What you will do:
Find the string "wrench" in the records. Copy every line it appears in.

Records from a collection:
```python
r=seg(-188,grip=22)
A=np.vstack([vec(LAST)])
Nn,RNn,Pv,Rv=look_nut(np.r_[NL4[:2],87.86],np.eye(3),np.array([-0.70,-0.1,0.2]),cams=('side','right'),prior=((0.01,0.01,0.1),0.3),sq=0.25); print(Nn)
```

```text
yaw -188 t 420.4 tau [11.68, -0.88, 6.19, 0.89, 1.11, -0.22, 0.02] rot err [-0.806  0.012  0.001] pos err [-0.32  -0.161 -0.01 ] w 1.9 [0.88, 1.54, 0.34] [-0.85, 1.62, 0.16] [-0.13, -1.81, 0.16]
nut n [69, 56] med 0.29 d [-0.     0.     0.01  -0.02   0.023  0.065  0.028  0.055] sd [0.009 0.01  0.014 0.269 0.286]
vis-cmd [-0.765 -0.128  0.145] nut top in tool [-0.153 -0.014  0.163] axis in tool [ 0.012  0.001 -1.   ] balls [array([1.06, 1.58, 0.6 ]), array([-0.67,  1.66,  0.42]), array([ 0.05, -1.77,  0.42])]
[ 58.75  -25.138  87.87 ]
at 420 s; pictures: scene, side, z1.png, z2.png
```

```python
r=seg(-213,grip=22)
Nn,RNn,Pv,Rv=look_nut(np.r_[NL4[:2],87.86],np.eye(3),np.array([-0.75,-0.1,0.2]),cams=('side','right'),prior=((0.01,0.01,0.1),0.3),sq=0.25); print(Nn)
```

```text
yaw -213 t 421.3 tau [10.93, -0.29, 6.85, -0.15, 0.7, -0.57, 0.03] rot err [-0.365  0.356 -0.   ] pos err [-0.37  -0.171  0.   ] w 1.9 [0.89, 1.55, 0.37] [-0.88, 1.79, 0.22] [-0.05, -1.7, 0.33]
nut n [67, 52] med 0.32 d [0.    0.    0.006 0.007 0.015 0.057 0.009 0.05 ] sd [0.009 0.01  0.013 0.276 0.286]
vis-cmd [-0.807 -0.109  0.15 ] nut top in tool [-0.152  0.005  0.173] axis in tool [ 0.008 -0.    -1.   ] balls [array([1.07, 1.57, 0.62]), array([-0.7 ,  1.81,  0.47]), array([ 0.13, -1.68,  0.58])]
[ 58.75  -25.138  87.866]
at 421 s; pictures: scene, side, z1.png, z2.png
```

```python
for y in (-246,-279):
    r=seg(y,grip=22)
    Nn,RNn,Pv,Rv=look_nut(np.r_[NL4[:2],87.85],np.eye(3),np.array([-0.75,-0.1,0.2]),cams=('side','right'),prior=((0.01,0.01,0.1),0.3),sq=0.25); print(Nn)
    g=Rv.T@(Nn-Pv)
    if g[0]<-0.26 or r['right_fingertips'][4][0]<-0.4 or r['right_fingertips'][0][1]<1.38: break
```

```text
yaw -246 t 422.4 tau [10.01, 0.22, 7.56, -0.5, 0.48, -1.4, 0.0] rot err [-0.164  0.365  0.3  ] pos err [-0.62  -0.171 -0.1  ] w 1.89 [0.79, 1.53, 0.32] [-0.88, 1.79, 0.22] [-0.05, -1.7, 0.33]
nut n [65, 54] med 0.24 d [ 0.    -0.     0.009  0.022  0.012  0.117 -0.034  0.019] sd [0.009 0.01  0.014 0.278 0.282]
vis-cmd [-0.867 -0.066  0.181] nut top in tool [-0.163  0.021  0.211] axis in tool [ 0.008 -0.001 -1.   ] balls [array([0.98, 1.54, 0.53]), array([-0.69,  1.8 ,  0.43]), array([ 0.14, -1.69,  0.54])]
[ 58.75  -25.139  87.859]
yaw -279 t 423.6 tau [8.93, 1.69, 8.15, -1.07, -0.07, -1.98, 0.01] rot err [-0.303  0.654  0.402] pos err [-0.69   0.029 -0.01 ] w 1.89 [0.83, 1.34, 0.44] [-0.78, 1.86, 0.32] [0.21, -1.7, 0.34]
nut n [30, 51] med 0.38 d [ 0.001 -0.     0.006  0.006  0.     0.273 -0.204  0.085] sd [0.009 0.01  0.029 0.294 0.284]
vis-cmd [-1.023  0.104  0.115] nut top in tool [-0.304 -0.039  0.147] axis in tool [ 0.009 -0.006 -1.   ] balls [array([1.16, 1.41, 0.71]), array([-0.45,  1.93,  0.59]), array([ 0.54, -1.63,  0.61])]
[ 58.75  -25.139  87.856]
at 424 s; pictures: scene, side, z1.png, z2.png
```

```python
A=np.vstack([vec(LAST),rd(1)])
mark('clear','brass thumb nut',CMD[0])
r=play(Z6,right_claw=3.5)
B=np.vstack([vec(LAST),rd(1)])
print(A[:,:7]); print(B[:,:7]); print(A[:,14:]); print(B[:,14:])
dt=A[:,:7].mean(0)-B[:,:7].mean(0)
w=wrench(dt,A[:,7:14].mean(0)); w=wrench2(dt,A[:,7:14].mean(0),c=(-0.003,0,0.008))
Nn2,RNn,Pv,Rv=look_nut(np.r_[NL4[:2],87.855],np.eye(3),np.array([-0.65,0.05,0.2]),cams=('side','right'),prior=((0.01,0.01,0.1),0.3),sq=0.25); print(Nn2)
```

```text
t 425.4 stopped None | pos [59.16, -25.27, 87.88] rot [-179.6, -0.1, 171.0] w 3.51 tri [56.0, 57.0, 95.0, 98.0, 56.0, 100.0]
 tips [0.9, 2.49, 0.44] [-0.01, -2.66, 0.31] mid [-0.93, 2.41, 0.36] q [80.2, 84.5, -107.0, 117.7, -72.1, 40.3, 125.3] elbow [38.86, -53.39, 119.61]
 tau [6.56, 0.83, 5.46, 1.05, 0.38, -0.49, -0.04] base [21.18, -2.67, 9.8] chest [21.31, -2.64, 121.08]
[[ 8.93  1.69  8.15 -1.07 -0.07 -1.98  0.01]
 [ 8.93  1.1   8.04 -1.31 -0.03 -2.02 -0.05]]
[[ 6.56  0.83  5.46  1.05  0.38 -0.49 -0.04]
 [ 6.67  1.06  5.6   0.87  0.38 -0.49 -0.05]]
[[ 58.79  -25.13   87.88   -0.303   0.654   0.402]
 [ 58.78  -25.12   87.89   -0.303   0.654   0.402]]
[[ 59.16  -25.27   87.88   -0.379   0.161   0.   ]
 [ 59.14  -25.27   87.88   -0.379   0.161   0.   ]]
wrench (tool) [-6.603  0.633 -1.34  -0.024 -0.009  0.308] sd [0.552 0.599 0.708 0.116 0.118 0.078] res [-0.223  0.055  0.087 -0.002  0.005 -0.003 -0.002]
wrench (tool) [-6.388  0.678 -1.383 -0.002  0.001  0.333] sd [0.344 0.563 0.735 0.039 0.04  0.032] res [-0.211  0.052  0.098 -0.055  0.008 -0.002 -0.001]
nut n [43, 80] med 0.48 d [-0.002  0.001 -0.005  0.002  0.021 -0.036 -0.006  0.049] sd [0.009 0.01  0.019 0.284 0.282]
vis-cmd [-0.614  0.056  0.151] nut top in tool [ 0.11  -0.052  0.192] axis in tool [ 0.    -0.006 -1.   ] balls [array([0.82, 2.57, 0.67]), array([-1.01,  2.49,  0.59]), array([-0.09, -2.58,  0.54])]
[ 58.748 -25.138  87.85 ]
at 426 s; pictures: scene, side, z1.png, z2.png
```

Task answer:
w=wrench(dt,A[:,7:14].mean(0)); w=wrench2(dt,A[:,7:14].mean(0),c=(-0.003,0,0.008))
wrench (tool) [-6.603  0.633 -1.34  -0.024 -0.009  0.308] sd [0.552 0.599 0.708 0.116 0.118 0.078] res [-0.223  0.055  0.087 -0.002  0.005 -0.003 -0.002]
wrench (tool) [-6.388  0.678 -1.383 -0.002  0.001  0.333] sd [0.344 0.563 0.735 0.039 0.04  0.032] res [-0.211  0.052  0.098 -0.055  0.008 -0.002 -0.001]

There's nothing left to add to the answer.